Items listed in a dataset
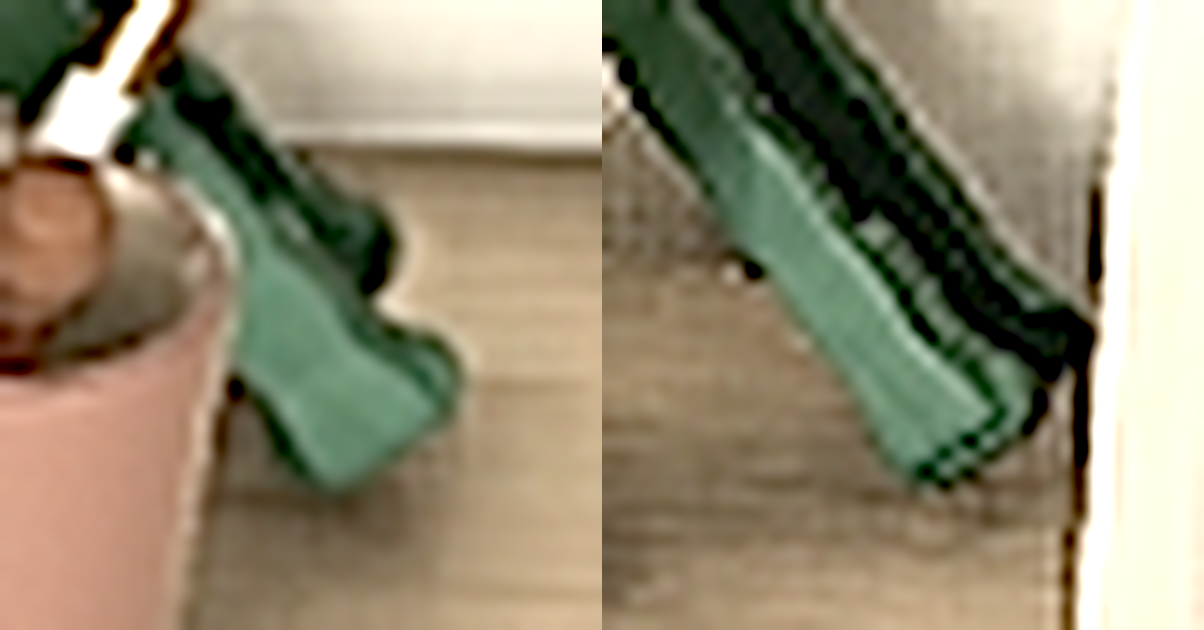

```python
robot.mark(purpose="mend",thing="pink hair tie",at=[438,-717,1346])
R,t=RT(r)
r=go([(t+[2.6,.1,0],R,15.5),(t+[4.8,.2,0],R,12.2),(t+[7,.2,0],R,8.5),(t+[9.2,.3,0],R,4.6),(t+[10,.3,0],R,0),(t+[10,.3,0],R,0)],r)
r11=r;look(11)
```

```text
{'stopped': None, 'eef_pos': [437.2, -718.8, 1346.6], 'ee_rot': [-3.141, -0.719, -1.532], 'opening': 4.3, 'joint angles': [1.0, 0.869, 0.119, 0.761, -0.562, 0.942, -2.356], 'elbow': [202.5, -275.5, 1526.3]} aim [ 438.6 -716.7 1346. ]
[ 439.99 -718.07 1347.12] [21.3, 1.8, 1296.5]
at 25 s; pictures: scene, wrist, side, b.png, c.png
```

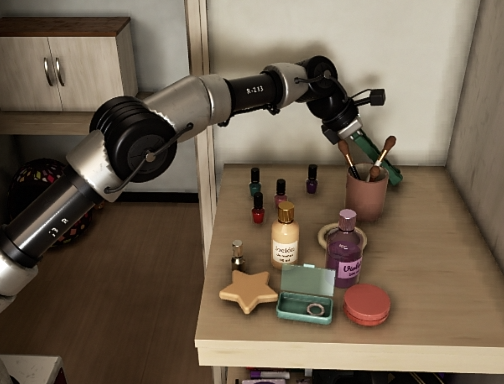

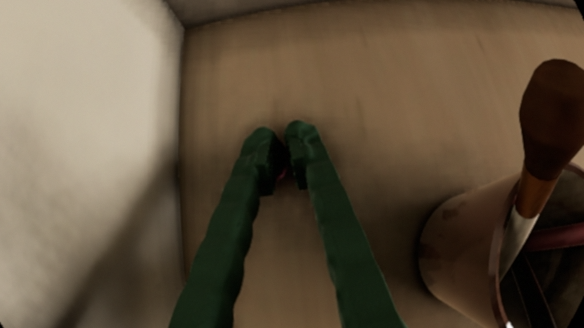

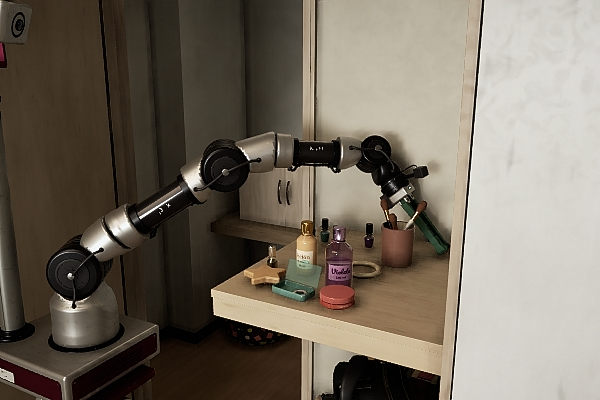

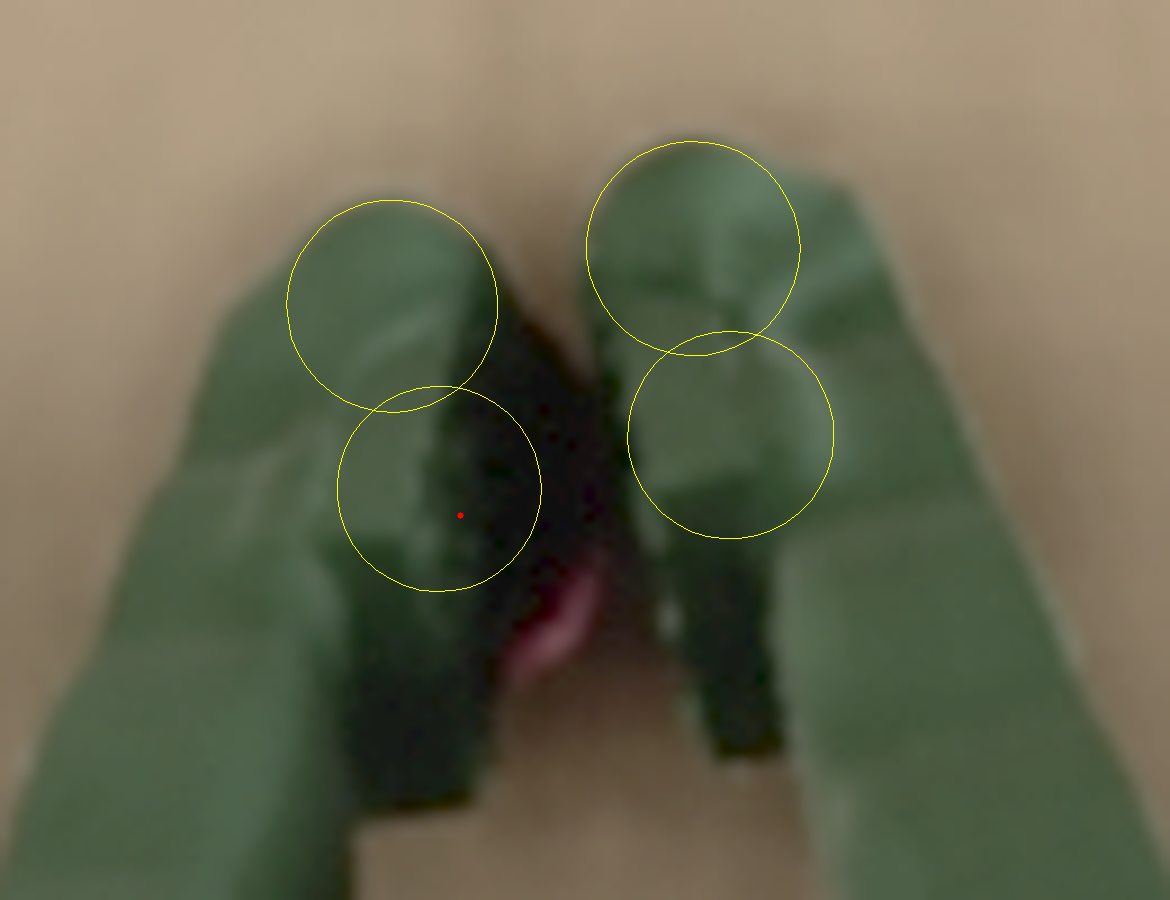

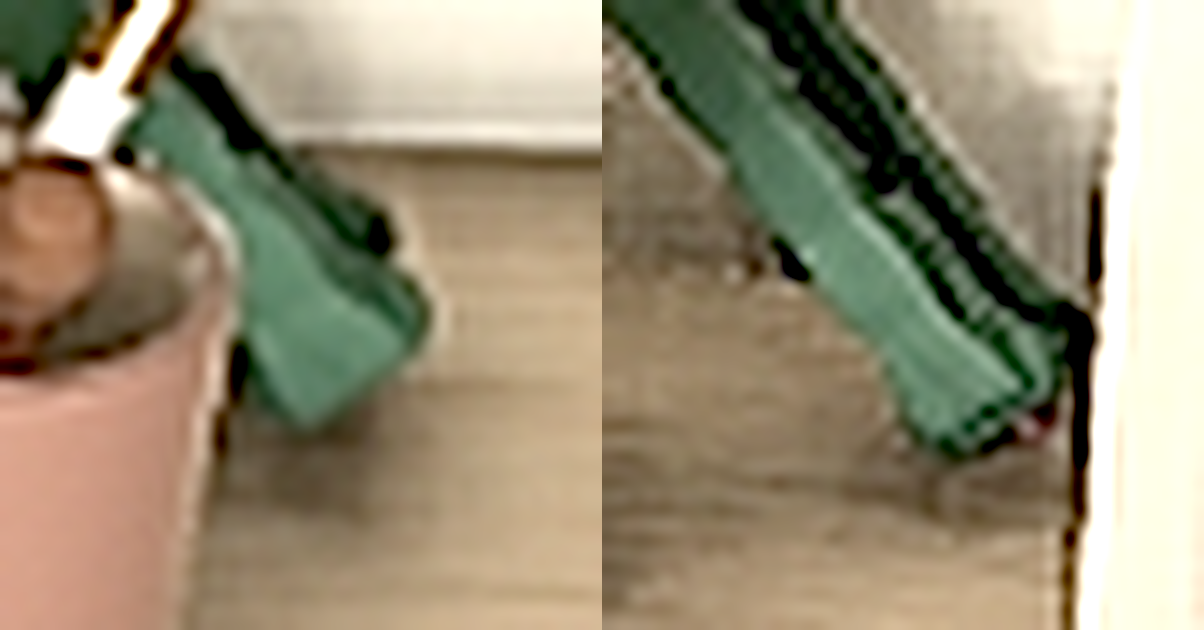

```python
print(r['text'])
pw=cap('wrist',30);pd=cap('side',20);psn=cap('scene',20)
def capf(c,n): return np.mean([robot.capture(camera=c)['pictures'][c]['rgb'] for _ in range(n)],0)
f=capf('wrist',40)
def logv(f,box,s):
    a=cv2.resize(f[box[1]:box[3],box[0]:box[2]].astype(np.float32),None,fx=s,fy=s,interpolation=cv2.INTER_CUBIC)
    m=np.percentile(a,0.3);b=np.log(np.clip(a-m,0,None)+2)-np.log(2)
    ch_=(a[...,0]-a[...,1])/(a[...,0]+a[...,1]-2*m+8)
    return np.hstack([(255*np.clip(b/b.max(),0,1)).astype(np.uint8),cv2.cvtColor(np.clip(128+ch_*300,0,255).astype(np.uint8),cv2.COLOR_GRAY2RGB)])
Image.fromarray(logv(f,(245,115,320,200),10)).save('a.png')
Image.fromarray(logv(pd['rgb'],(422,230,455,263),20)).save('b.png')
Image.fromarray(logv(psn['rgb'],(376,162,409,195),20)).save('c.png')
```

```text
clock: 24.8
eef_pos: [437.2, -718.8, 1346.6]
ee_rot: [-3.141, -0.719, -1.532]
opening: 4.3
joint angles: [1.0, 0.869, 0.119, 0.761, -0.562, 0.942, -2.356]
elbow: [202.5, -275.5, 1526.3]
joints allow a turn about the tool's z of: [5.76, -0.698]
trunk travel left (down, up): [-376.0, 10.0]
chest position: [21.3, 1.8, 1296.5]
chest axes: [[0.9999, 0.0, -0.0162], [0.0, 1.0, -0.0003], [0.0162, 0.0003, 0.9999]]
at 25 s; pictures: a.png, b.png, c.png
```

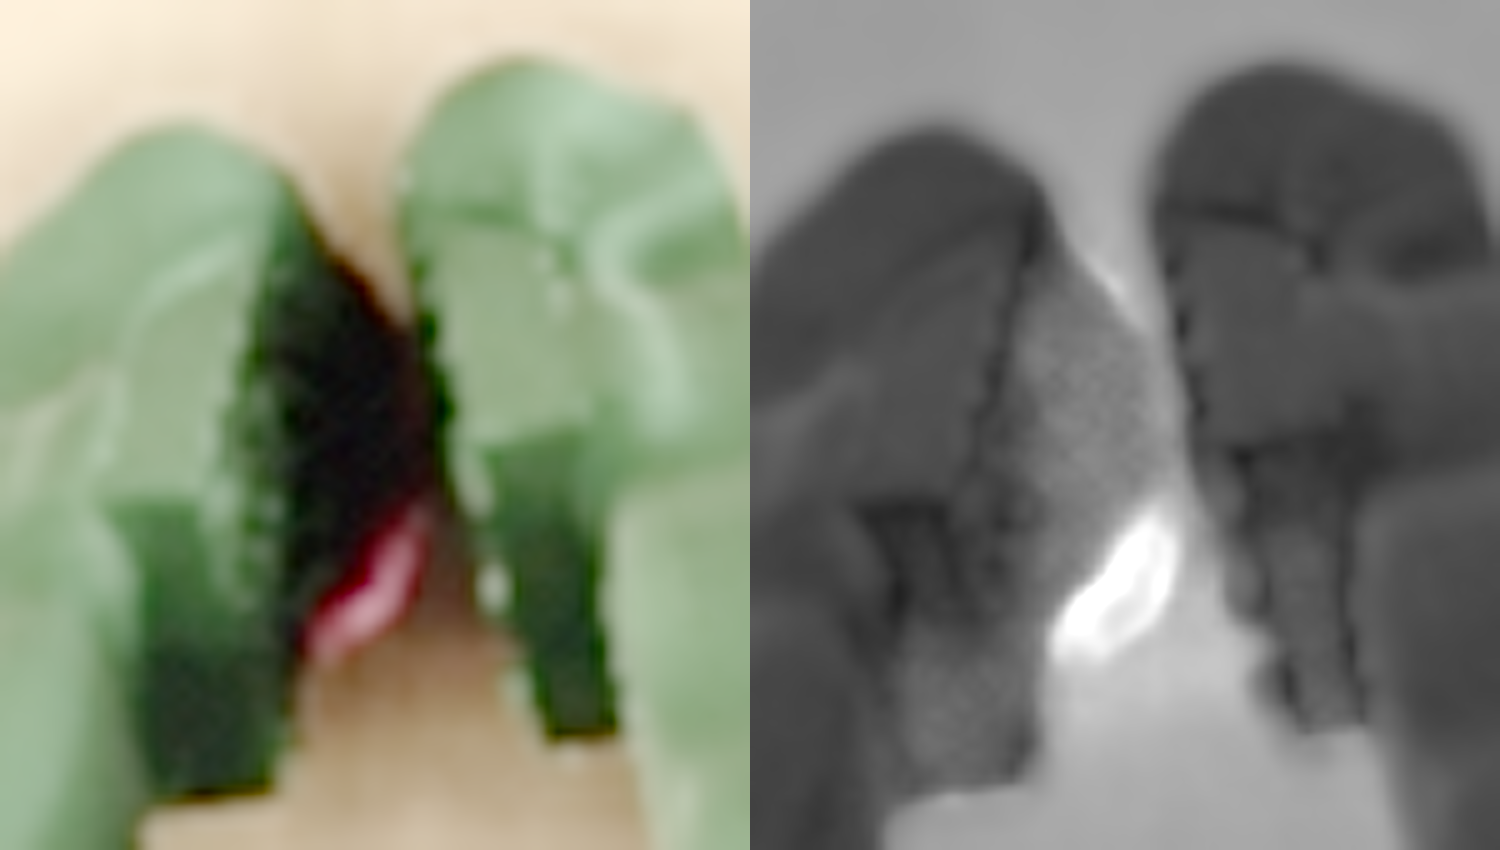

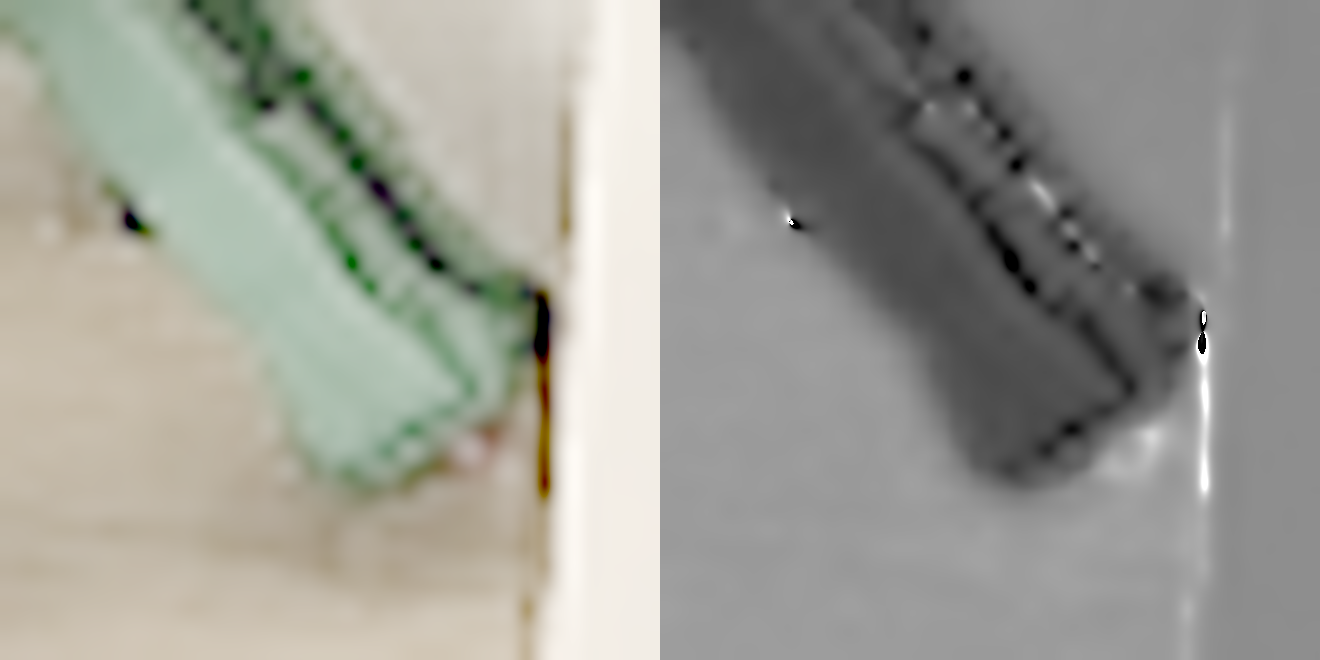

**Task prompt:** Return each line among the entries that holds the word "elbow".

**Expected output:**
{'stopped': None, 'eef_pos': [437.2, -718.8, 1346.6], 'ee_rot': [-3.141, -0.719, -1.532], 'opening': 4.3, 'joint angles': [1.0, 0.869, 0.119, 0.761, -0.562, 0.942, -2.356], 'elbow': [202.5, -275.5, 1526.3]} aim [ 438.6 -716.7 1346. ]
elbow: [202.5, -275.5, 1526.3]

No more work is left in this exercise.